ТОП авторов и книг ИСКАТЬ КНИГУ В БИБЛИОТЕКЕ
Каждый день был напряженнее и в большей степени навевающим тоску, чем предыдущий.
Сегодняшний день будет другим, думал Генрих. Сегодня они приедут в Сан-Албано и там, наконец, он увидит мать. Солнце было уже на полпути к закату, когда Генрих, натянув вожжи, вдруг почувствовал дрожь то ли от предчувствия, то ли от страха. А что если Маргрит стала не такой, какой он ее помнит? Может ли женщина быть такой красивой? Такой хорошей? Прошло четырнадцать лет с тех пор, как они видели друг друга. Сейчас в глазах людей он видел то, чего бы не хотел видеть. Они тоже сознавали это. Джаспер иногда побаивался его. Неужели его мать тоже испугается?

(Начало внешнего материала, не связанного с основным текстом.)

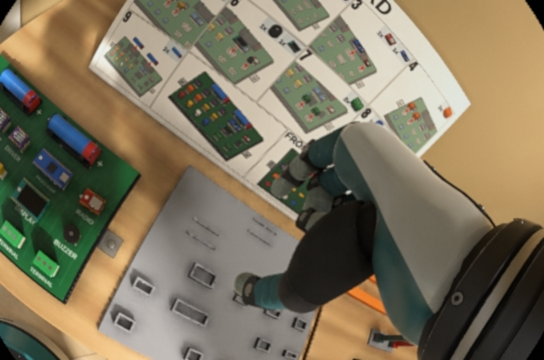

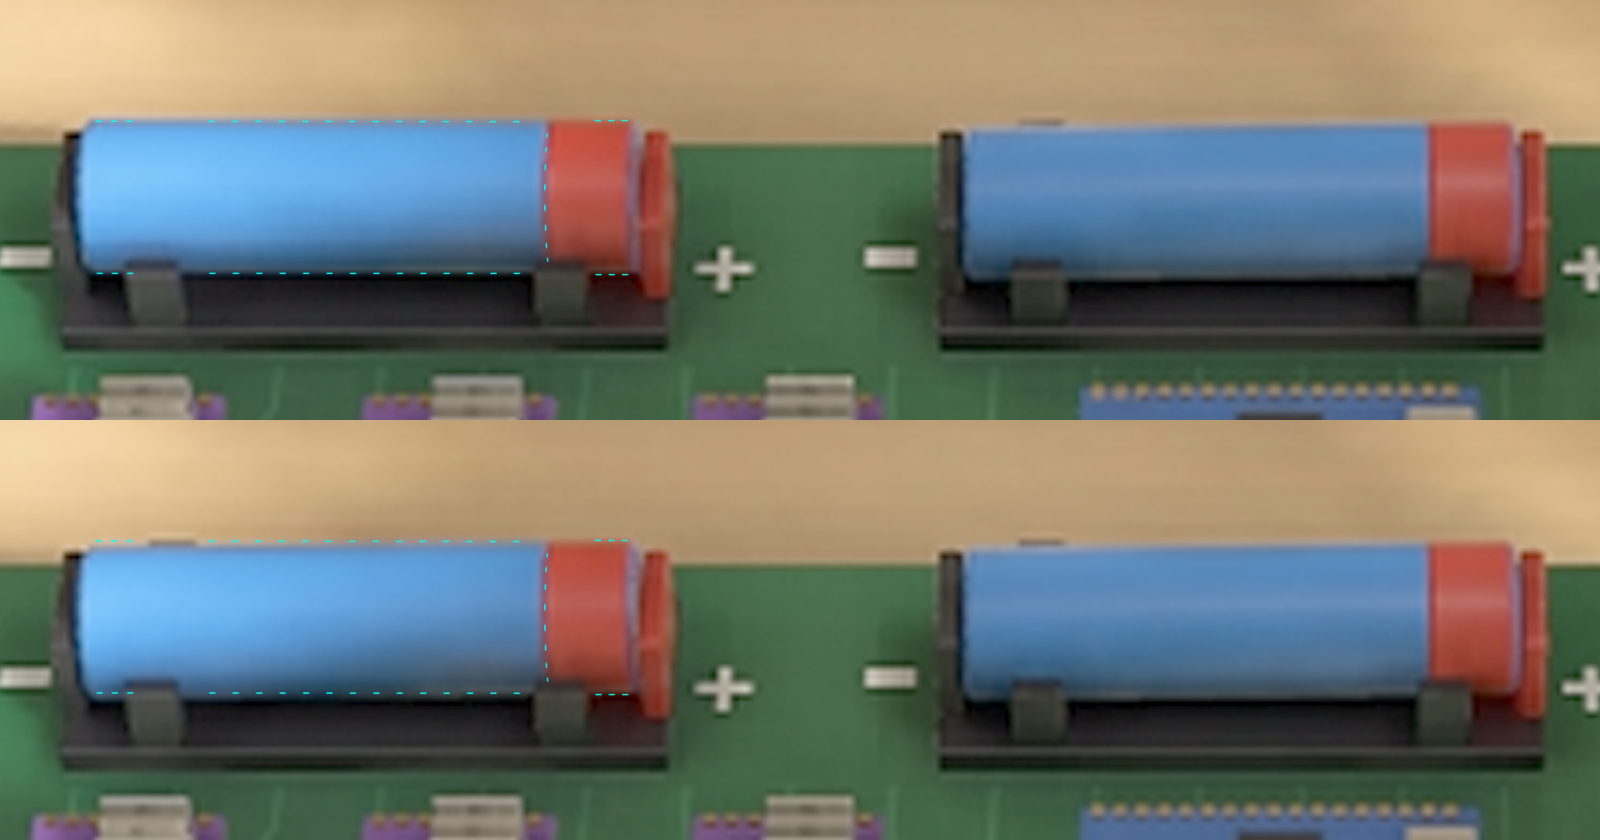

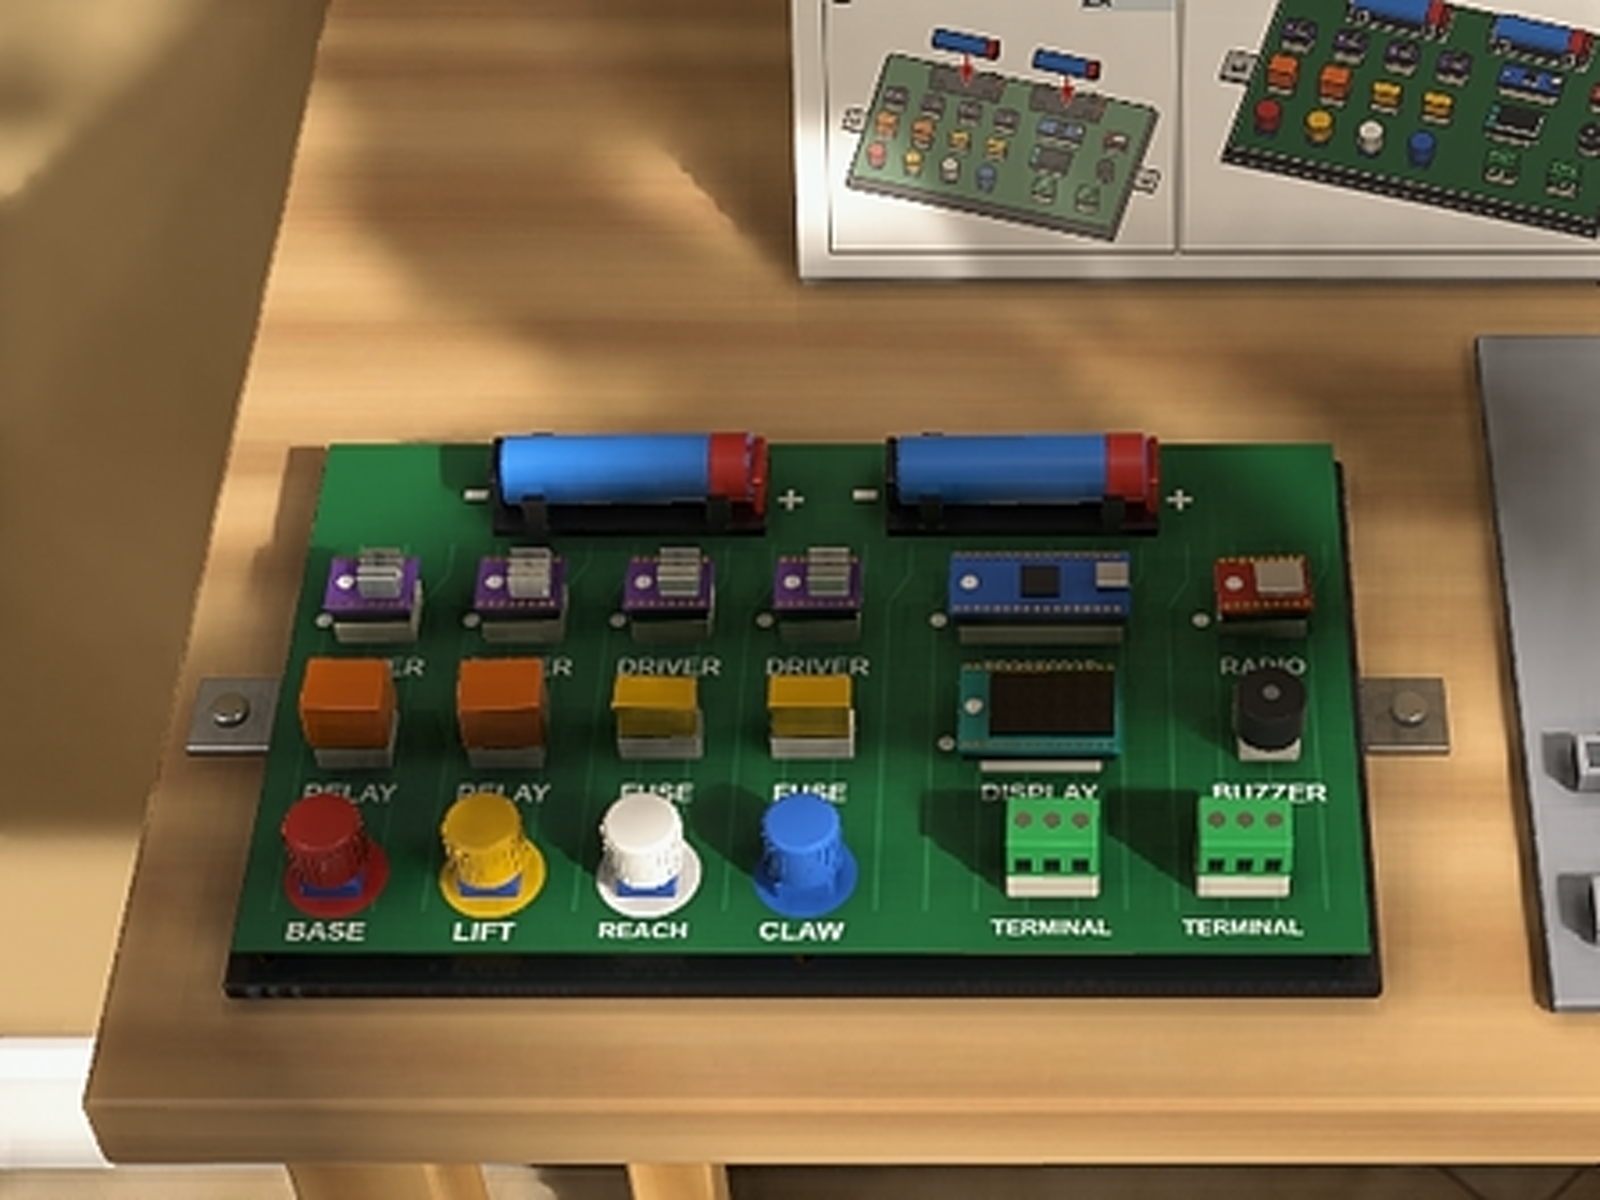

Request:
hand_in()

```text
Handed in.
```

Генрих намеревался вначале зайти в свою комнату, смыть с себя дорожную пыль, надеть свежую одежду, чтобы мать могла гордиться им. Слуге, который открыл ему дверь, он бросил резко:
– Где леди Маргрит?
Когда вместо ответа слуга сначала поклонился ему, он готов был разорвать его от нетерпения.
– Она в зале, – сказали ему.
Не в силах больше выдерживать медлительность слуг, он сам распахнул дверь в зал. Она была там. Два шага он сделал еще с чувством достоинства, остальные пробежал, отбросив в сторону всякое достоинство, мимо великолепных мантий, упал на колени и зарылся головой в платье Маргрит прежде, чем она успела встать. Он ничего не говорил, а она лишь гладила его светлые волосы. Его шапка упала от неистовства чувств, а она повторяла его имя снова и снова, как будто это давало ей ощущение реальности момента встречи. Это было чудесно, это был рай. Рыдания потрясли его.
– Генрих, – сказала Маргрит, – мы здесь не одни.
Он оцепенел, как будто она ударила его, и Маргрит склонилась еще ниже над ним.
– Мой дорогой, любовь моя, мне все равно, но позже, не сейчас.
Реальную встречу теперь нельзя было больше откладывать. Генрих поднял голову, и их глаза встретились.
Разве может не плакать сын от радости, приветствуя мать, по которой он тосковал четырнадцать лет? Ресницы его были влажные, но губы смеялись. В глазах матери его была только радость и страстная любовь. Если и было в ее душе что-то другое, то в этот момент оно исчезло.
– Ты слишком худой и слишком уставший, но ты счастлив?
– О да, я счастлив.
– Твоя слава опережает тебя. Ты молодец, мой Генрих.
– Когда моя мать думала, что ее единственный цыпленок небезупречен?
Наступила очередь Маргрит рассмеяться.
– Я никогда так не думала. – Затем она пришла в себя, окинув его лицо испытующим взглядом. – Ты сейчас не идеален, хотя уже прошел через чистилище.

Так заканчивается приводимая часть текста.